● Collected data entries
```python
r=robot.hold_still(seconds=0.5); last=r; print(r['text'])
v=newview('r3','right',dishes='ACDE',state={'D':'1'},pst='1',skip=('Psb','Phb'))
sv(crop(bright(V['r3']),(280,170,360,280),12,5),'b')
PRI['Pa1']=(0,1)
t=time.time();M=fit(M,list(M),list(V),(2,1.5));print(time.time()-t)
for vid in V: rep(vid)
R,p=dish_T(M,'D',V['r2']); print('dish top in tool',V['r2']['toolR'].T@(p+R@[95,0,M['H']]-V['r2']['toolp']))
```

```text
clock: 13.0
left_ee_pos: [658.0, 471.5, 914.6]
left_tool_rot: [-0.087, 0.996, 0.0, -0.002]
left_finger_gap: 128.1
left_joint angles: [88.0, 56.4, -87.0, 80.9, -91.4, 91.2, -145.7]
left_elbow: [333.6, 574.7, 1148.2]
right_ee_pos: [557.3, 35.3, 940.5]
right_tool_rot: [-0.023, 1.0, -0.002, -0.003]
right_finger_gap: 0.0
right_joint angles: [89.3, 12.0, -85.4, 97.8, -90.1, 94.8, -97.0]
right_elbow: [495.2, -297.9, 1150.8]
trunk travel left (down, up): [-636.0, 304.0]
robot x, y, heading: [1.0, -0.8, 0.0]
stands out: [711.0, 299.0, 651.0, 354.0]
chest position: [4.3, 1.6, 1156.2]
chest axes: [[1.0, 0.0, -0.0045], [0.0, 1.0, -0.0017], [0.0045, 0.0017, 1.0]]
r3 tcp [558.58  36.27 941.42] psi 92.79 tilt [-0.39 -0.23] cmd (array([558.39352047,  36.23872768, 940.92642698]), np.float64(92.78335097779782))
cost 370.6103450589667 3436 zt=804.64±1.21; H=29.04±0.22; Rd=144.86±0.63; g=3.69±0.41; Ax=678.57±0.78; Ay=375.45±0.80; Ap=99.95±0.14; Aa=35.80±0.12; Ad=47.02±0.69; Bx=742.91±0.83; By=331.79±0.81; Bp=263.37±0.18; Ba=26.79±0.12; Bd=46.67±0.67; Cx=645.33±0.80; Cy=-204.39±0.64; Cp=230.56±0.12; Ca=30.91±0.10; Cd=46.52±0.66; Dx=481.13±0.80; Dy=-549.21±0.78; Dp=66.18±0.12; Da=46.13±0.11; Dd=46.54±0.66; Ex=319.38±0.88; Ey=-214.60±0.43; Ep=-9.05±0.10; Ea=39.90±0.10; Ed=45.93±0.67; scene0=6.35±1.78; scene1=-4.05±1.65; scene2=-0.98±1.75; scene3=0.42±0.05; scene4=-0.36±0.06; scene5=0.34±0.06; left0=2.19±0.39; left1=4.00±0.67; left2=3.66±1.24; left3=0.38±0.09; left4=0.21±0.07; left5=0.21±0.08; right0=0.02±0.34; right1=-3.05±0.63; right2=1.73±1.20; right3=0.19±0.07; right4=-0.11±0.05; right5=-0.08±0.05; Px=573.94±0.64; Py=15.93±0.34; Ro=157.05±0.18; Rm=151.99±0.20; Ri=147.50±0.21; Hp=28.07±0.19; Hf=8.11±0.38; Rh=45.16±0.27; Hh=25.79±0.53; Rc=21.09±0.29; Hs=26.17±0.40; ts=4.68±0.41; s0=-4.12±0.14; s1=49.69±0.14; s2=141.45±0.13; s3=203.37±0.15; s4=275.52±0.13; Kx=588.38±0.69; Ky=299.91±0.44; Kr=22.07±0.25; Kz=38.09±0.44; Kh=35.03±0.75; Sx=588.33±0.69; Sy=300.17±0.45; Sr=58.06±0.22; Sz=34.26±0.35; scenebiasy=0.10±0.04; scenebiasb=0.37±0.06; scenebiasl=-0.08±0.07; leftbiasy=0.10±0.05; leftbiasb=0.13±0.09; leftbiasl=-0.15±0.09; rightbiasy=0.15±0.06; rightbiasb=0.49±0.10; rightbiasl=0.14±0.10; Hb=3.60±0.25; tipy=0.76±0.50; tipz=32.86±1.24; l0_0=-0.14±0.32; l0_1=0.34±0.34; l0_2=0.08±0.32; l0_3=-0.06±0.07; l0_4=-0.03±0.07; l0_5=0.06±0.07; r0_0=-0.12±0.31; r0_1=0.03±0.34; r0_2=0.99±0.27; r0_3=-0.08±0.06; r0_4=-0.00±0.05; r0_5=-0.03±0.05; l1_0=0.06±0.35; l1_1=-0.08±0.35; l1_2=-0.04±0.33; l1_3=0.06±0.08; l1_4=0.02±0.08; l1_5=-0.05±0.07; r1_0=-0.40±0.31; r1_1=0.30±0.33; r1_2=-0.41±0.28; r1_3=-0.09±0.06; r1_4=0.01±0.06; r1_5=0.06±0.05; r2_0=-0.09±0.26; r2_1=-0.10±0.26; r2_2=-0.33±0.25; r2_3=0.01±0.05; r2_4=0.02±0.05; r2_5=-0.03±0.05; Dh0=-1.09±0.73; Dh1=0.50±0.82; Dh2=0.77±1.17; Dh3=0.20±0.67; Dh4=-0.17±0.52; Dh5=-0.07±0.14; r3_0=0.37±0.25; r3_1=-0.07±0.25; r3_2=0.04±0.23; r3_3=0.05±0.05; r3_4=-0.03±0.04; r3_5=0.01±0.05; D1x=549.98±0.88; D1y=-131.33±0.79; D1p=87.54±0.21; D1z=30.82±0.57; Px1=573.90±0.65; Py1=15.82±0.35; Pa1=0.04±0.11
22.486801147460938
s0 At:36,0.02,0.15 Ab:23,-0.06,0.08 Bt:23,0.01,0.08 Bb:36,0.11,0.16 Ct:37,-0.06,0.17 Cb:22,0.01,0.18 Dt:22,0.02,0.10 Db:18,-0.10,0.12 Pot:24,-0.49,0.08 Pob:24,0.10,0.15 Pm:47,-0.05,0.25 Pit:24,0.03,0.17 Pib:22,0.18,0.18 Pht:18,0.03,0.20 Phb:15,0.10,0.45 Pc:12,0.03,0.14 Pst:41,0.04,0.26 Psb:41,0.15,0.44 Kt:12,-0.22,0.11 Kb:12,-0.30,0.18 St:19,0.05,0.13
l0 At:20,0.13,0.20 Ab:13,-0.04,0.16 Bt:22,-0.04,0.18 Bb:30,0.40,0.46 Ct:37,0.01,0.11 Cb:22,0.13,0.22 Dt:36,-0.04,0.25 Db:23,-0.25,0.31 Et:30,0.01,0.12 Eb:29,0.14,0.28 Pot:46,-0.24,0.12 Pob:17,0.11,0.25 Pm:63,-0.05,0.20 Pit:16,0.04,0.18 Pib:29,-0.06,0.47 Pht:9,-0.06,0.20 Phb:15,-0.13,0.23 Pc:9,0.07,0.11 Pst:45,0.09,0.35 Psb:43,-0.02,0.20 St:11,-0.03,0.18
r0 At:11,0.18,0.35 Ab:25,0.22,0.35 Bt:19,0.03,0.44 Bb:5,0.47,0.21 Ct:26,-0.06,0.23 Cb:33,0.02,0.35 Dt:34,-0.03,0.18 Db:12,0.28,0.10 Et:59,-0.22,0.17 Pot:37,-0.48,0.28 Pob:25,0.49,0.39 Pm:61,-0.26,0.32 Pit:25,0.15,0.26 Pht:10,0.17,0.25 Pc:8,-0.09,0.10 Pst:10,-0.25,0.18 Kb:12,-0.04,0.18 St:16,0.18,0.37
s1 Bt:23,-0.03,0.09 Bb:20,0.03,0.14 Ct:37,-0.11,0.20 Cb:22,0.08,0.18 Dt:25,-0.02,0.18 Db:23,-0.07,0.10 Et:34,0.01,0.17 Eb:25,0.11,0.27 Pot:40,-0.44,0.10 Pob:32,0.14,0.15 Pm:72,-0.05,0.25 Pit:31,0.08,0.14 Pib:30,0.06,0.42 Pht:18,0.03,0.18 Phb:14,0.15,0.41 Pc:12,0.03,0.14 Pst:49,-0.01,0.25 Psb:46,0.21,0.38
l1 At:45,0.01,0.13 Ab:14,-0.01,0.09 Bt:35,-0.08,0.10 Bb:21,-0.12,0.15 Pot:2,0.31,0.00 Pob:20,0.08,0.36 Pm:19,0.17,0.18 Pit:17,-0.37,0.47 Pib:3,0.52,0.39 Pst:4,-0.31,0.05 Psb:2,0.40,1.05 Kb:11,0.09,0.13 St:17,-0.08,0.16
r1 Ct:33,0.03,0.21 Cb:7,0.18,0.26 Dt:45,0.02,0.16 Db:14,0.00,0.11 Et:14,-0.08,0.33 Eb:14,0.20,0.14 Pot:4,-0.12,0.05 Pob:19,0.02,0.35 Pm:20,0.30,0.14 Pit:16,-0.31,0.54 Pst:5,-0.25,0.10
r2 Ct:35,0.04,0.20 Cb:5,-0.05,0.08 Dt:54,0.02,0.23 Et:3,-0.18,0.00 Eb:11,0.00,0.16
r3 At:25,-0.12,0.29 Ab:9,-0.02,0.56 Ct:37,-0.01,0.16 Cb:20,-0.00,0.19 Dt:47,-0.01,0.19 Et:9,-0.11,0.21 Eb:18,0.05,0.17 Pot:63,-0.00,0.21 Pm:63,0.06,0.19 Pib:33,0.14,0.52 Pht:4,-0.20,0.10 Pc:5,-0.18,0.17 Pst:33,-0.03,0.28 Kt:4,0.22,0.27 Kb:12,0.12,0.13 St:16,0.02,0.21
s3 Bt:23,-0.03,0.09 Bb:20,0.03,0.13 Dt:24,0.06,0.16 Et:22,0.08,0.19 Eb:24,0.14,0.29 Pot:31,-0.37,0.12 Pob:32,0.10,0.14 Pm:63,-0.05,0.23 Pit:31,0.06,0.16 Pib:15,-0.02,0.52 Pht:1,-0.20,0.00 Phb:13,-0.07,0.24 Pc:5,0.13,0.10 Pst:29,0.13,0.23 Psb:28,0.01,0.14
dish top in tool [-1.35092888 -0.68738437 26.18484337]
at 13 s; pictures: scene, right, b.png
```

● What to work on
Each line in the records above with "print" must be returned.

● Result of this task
r=robot.hold_still(seconds=0.5); last=r; print(r['text'])
t=time.time();M=fit(M,list(M),list(V),(2,1.5));print(time.time()-t)
R,p=dish_T(M,'D',V['r2']); print('dish top in tool',V['r2']['toolR'].T@(p+R@[95,0,M['H']]-V['r2']['toolp']))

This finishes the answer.